Cambiarle los parlantes delanteros a un Trans Am 82

por Rudd-O publicado 2010/08/22 06:39:38 GMT+0, Última modificación 2013-06-26T04:38:56+00:00
Es una tarea que enloquecerá a cualquiera.

Acabo de instalar los parlantes delanteros nuevos en mi Trans Am 82.  El hijueputa que diseñó el proceso de ensamblaje del interior merece morir en el séptimo infierno junto con el Papa.

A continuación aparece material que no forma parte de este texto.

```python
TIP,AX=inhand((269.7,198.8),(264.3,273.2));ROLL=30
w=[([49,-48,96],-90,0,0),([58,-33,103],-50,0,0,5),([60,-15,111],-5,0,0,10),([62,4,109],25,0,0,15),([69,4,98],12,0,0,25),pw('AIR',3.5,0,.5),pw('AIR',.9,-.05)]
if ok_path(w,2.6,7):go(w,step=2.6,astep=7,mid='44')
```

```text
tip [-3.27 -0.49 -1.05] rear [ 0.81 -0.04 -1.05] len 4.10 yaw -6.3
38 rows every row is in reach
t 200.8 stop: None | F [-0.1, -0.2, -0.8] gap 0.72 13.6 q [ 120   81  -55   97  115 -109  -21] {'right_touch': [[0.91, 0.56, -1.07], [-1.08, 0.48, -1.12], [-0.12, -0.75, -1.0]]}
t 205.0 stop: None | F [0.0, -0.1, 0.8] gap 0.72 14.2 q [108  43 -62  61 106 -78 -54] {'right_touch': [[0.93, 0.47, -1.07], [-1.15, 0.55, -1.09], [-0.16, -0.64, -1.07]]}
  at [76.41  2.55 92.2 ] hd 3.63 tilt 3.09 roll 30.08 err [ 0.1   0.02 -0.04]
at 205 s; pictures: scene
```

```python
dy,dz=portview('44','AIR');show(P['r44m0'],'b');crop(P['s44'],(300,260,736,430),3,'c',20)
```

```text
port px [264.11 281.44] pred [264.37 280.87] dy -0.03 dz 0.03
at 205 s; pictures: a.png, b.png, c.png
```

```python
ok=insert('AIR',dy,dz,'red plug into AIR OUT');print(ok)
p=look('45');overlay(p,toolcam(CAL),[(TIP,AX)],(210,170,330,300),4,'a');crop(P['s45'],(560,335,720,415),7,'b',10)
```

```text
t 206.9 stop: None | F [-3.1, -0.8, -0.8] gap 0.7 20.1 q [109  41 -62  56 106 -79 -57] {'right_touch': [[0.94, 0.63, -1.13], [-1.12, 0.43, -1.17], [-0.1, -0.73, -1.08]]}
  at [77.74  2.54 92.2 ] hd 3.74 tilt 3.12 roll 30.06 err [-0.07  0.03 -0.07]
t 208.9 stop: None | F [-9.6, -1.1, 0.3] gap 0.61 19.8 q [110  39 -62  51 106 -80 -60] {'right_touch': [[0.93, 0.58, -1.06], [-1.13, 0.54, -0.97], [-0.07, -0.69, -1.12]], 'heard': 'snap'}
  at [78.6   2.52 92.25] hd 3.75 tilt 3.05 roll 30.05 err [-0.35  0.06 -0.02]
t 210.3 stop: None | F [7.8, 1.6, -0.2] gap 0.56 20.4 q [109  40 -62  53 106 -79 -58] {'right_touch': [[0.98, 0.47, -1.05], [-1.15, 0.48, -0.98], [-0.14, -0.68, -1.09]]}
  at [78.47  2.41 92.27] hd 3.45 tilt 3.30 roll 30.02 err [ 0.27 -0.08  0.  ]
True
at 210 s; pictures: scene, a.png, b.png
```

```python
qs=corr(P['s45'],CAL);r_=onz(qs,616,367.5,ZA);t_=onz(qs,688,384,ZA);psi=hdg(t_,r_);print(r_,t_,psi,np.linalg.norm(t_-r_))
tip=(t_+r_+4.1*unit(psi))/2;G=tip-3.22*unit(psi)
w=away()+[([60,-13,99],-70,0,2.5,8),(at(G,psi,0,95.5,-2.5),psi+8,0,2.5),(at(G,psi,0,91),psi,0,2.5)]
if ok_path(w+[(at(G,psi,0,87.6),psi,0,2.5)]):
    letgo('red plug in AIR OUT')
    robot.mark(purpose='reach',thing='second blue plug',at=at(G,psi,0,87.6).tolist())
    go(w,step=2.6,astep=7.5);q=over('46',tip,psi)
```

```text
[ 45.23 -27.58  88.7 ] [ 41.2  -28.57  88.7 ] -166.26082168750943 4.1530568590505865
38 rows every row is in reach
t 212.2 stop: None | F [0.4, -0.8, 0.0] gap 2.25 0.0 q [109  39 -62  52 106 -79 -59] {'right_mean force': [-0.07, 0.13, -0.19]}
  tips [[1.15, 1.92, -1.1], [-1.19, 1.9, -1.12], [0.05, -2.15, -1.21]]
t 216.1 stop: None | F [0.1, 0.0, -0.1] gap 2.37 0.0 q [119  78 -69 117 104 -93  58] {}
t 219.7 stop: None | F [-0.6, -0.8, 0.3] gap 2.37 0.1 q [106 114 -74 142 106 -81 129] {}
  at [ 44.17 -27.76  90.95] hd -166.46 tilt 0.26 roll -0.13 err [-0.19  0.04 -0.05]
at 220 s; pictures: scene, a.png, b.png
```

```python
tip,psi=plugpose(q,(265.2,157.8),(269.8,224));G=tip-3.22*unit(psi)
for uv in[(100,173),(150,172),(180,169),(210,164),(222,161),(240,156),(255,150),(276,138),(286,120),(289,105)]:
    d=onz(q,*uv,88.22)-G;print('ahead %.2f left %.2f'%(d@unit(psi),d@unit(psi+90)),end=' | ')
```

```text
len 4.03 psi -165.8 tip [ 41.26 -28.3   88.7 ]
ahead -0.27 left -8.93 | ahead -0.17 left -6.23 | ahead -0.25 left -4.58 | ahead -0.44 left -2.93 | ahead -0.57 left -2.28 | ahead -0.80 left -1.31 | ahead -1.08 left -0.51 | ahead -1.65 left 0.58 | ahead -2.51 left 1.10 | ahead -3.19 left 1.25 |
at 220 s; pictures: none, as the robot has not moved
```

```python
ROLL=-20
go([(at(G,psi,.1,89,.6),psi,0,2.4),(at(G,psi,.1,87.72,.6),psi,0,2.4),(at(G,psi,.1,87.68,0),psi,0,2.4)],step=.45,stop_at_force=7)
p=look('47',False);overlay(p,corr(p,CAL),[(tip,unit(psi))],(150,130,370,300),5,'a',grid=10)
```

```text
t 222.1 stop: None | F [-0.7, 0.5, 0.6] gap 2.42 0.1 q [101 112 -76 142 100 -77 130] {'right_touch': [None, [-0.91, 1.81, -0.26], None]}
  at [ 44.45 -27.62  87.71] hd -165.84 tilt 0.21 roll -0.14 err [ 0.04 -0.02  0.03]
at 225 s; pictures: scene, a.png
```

¿Sacar la cubierta superior del panel de instrumentos?  Fácil.  Para poder hacer eso,

  1.  hay que sacar la cubierta de los instrumentos.  Que, para eso,
  2.  hay que sacar dos soportes inferiores que cubren botones del panel.  Que, para eso,
  3.  hay que sacar dos cubiertas inferiores y destornillar el sujetador de la caja de fusibles y la interfaz de la computadora a bordo.  Que, para eso,
  4.  hay que sacar la mascarilla del aire acondicionado y la radio.  Que, para eso,
  5.  hay que sacar la radio.  Que, para eso,
  6.  hay que sacar la cubierta de la transmisión.  Que, para eso,
  7.  hay que sacar la consola donde reside el freno de mano.  Que, para eso,
  8.  hay que desarmar el freno de mano.

Tuve que desarmar todo el interior del vehículo, a mano, para poder poner los putos parlantes.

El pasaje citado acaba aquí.